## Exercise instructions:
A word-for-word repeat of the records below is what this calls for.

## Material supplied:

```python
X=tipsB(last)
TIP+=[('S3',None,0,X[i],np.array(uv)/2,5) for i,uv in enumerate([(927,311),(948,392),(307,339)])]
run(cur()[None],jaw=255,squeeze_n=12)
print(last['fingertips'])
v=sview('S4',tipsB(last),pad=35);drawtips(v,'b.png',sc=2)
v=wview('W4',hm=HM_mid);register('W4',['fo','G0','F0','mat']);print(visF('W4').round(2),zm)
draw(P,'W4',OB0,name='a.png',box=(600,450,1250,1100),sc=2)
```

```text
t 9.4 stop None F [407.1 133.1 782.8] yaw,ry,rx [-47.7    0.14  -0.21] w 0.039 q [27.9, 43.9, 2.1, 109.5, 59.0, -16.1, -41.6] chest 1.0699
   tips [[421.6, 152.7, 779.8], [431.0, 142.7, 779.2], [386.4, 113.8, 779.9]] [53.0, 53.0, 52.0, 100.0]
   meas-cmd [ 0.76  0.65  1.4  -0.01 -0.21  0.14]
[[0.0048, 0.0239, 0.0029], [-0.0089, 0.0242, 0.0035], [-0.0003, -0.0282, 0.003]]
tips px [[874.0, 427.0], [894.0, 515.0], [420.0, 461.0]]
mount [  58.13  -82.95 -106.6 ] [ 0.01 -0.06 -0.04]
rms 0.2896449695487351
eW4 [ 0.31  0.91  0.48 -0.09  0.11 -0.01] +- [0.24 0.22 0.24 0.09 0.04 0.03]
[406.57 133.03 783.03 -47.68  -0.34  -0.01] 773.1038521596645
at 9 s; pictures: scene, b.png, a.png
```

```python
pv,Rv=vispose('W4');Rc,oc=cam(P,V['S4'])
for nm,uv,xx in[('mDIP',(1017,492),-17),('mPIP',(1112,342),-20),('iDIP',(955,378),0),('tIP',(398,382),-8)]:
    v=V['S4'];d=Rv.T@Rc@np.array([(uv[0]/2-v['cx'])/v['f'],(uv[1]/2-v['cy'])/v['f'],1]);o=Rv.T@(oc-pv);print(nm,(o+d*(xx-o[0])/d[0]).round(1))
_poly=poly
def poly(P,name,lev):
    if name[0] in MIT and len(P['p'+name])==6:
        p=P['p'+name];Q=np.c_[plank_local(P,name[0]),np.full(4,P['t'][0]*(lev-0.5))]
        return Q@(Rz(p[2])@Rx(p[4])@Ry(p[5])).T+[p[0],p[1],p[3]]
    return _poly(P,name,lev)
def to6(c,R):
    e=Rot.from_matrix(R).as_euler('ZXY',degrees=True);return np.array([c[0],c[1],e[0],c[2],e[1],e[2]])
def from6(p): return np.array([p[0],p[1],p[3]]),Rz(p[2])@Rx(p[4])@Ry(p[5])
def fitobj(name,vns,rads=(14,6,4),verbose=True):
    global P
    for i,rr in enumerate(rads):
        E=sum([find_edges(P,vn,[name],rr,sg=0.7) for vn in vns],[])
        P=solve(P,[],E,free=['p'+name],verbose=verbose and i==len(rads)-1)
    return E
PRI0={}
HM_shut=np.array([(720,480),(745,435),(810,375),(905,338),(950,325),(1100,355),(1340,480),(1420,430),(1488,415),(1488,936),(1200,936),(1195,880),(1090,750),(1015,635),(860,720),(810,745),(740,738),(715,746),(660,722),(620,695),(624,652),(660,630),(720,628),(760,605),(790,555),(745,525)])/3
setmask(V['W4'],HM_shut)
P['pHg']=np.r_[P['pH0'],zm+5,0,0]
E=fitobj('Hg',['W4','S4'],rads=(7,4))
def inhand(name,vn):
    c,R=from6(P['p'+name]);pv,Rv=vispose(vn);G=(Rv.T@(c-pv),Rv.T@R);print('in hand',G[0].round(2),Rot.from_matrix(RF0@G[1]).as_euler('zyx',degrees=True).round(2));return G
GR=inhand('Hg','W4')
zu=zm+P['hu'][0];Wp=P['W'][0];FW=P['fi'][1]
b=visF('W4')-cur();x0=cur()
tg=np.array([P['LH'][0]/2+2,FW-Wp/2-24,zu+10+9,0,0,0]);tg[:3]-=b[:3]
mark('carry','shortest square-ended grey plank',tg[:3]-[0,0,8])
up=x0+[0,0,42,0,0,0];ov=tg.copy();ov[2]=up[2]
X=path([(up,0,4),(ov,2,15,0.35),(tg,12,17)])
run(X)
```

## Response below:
```python
X=tipsB(last)
TIP+=[('S3',None,0,X[i],np.array(uv)/2,5) for i,uv in enumerate([(927,311),(948,392),(307,339)])]
run(cur()[None],jaw=255,squeeze_n=12)
print(last['fingertips'])
v=sview('S4',tipsB(last),pad=35);drawtips(v,'b.png',sc=2)
v=wview('W4',hm=HM_mid);register('W4',['fo','G0','F0','mat']);print(visF('W4').round(2),zm)
draw(P,'W4',OB0,name='a.png',box=(600,450,1250,1100),sc=2)
```

```text
t 9.4 stop None F [407.1 133.1 782.8] yaw,ry,rx [-47.7    0.14  -0.21] w 0.039 q [27.9, 43.9, 2.1, 109.5, 59.0, -16.1, -41.6] chest 1.0699
   tips [[421.6, 152.7, 779.8], [431.0, 142.7, 779.2], [386.4, 113.8, 779.9]] [53.0, 53.0, 52.0, 100.0]
   meas-cmd [ 0.76  0.65  1.4  -0.01 -0.21  0.14]
[[0.0048, 0.0239, 0.0029], [-0.0089, 0.0242, 0.0035], [-0.0003, -0.0282, 0.003]]
tips px [[874.0, 427.0], [894.0, 515.0], [420.0, 461.0]]
mount [  58.13  -82.95 -106.6 ] [ 0.01 -0.06 -0.04]
rms 0.2896449695487351
eW4 [ 0.31  0.91  0.48 -0.09  0.11 -0.01] +- [0.24 0.22 0.24 0.09 0.04 0.03]
[406.57 133.03 783.03 -47.68  -0.34  -0.01] 773.1038521596645
at 9 s; pictures: scene, b.png, a.png
```

```python
pv,Rv=vispose('W4');Rc,oc=cam(P,V['S4'])
for nm,uv,xx in[('mDIP',(1017,492),-17),('mPIP',(1112,342),-20),('iDIP',(955,378),0),('tIP',(398,382),-8)]:
    v=V['S4'];d=Rv.T@Rc@np.array([(uv[0]/2-v['cx'])/v['f'],(uv[1]/2-v['cy'])/v['f'],1]);o=Rv.T@(oc-pv);print(nm,(o+d*(xx-o[0])/d[0]).round(1))
_poly=poly
def poly(P,name,lev):
    if name[0] in MIT and len(P['p'+name])==6:
        p=P['p'+name];Q=np.c_[plank_local(P,name[0]),np.full(4,P['t'][0]*(lev-0.5))]
        return Q@(Rz(p[2])@Rx(p[4])@Ry(p[5])).T+[p[0],p[1],p[3]]
    return _poly(P,name,lev)
def to6(c,R):
    e=Rot.from_matrix(R).as_euler('ZXY',degrees=True);return np.array([c[0],c[1],e[0],c[2],e[1],e[2]])
def from6(p): return np.array([p[0],p[1],p[3]]),Rz(p[2])@Rx(p[4])@Ry(p[5])
def fitobj(name,vns,rads=(14,6,4),verbose=True):
    global P
    for i,rr in enumerate(rads):
        E=sum([find_edges(P,vn,[name],rr,sg=0.7) for vn in vns],[])
        P=solve(P,[],E,free=['p'+name],verbose=verbose and i==len(rads)-1)
    return E
PRI0={}
HM_shut=np.array([(720,480),(745,435),(810,375),(905,338),(950,325),(1100,355),(1340,480),(1420,430),(1488,415),(1488,936),(1200,936),(1195,880),(1090,750),(1015,635),(860,720),(810,745),(740,738),(715,746),(660,722),(620,695),(624,652),(660,630),(720,628),(760,605),(790,555),(745,525)])/3
setmask(V['W4'],HM_shut)
P['pHg']=np.r_[P['pH0'],zm+5,0,0]
E=fitobj('Hg',['W4','S4'],rads=(7,4))
def inhand(name,vn):
    c,R=from6(P['p'+name]);pv,Rv=vispose(vn);G=(Rv.T@(c-pv),Rv.T@R);print('in hand',G[0].round(2),Rot.from_matrix(RF0@G[1]).as_euler('zyx',degrees=True).round(2));return G
GR=inhand('Hg','W4')
zu=zm+P['hu'][0];Wp=P['W'][0];FW=P['fi'][1]
b=visF('W4')-cur();x0=cur()
tg=np.array([P['LH'][0]/2+2,FW-Wp/2-24,zu+10+9,0,0,0]);tg[:3]-=b[:3]
mark('carry','shortest square-ended grey plank',tg[:3]-[0,0,8])
up=x0+[0,0,42,0,0,0];ov=tg.copy();ov[2]=up[2]
X=path([(up,0,4),(ov,2,15,0.35),(tg,12,17)])
run(X)
```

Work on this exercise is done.